I had waited through the morning heat, the humidity embryonic and cloying, wondering if I’d get a ride in, if the worst of it would burn off or give way to one of those summer rains that leaves everything steaming and bright and clean. I did that annoying thing where you check the weather app on your phone every ten minutes, willing it to tell you a lie. With my most cherished (and hardest) ride of the year coming up, I didn’t think I could skip a Saturday’s suffering.
So at 4:14 I rolled out. It was 92F and still forbiddingly muggy, not the time to take on a set of hill repeats, but having squandered the morning, and with a bellyful of fear for being tragically under-trained coming into the high season, I didn’t feel I had any other choice.
Fortunately, I live at the top of a tall rise, a frequent training ground for the city’s more pain-inclined cyclists, and the best route to repeat is a mere 150 meters south of my driveway. For the first lap, I cut into the hill halfway up giving my legs a chance to understand what they were in for, before diving down clear to the bottom to begin the real suffering.

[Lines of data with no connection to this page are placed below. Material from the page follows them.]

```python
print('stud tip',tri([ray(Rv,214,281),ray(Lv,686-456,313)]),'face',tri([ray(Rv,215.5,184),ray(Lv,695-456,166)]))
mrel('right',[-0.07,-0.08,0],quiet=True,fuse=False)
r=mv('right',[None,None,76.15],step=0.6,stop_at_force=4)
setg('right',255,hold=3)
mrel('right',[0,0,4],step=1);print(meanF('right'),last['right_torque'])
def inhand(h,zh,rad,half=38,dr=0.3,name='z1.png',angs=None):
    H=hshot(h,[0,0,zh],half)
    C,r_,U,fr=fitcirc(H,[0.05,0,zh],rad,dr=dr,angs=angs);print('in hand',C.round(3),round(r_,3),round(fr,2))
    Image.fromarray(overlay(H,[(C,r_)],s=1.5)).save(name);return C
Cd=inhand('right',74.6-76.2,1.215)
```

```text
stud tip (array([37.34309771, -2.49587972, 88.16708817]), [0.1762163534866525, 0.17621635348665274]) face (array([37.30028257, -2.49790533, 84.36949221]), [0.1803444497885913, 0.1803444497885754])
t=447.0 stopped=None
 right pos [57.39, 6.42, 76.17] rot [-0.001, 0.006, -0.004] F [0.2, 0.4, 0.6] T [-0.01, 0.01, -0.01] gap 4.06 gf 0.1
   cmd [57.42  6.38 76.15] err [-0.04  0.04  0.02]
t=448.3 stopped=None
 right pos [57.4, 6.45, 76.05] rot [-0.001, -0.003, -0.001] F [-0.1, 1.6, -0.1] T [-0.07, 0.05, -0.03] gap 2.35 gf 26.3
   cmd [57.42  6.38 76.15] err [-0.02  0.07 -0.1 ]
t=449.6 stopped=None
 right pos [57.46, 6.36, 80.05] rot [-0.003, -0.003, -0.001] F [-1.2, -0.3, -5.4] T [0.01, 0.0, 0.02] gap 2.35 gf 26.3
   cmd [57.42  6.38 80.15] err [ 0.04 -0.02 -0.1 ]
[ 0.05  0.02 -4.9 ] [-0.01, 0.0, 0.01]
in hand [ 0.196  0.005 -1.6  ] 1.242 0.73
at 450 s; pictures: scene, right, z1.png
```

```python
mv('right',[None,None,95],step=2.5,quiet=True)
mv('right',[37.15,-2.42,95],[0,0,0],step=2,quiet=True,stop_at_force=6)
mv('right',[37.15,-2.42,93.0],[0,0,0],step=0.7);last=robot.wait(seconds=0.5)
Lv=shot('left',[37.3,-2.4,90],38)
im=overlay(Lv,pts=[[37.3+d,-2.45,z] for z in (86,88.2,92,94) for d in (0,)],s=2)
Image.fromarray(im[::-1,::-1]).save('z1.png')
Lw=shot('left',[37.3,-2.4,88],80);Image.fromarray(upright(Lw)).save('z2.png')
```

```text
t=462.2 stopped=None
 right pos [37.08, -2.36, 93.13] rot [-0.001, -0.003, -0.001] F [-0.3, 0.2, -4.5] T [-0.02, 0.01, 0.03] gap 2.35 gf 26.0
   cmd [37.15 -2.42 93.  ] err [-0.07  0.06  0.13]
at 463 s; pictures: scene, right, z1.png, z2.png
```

Now, I love climbing. If I was made to do anything on a bike (and that’s a highly debatable proposition), it’s climbing. I love the struggle and the rhythm of it and the way it washes your brain clear of everything but the effort. I don’t often do hill repeats, because I don’t often take on structured training, but if I do train it’s on the side of a steep hill. It’s a hard way to clear your head, but I am willing.
This particular hill also affords a sweeping view of the Boston skyline from Dorchester clear north to Somerville. There is a sprawling park very near the top, and thousands gather there on the 4th of July to watch the Boston fireworks. When flaying yourself with the lash of hill repeats, that view serves as a nice reward for every crest reached.
I worked at it for about an hour, up-and-down, up-and-down, with cars swishing lazily past me, the zipper of my jersey creeping closer and closer to my navel, everything succumbing to the torpid heat, my pace devolving from the first eager climbs to the final, staggering haul. Once I’d satisfied myself that I’d hurt enough, I went and spun my legs out on a slightly flatter route, everything feeling heavy, my head steaming.
And then the shower and the dinner plan, the kids splayed in front of the TV watching a movie and me in the car. The air-conditioning did its hot/warm/cold thing, and the music washed through me like a party drug. Endorphins and seratonin swirled, and the world outside ceased spinning, stopped rushing forward frantically, frenetically, for just a minute.
This is what I want, what I always wanted, the same stillness I get as I’m rocking gently in the saddle, pressed against that hill. I want to bring it with me, off the hill and into the house, to share it with my wife and kids and have it suffuse everything I do with clarity.
It’s not like that though. Its impermanence magnifies its brilliance. Scarcity raises demand. The high fades, even as legs buzz from the effort still, emptiness echoing in my gut. Hill repeats in high-summer heat? Yes. And another ride the next day, chasing, always chasing, just that minute of peace.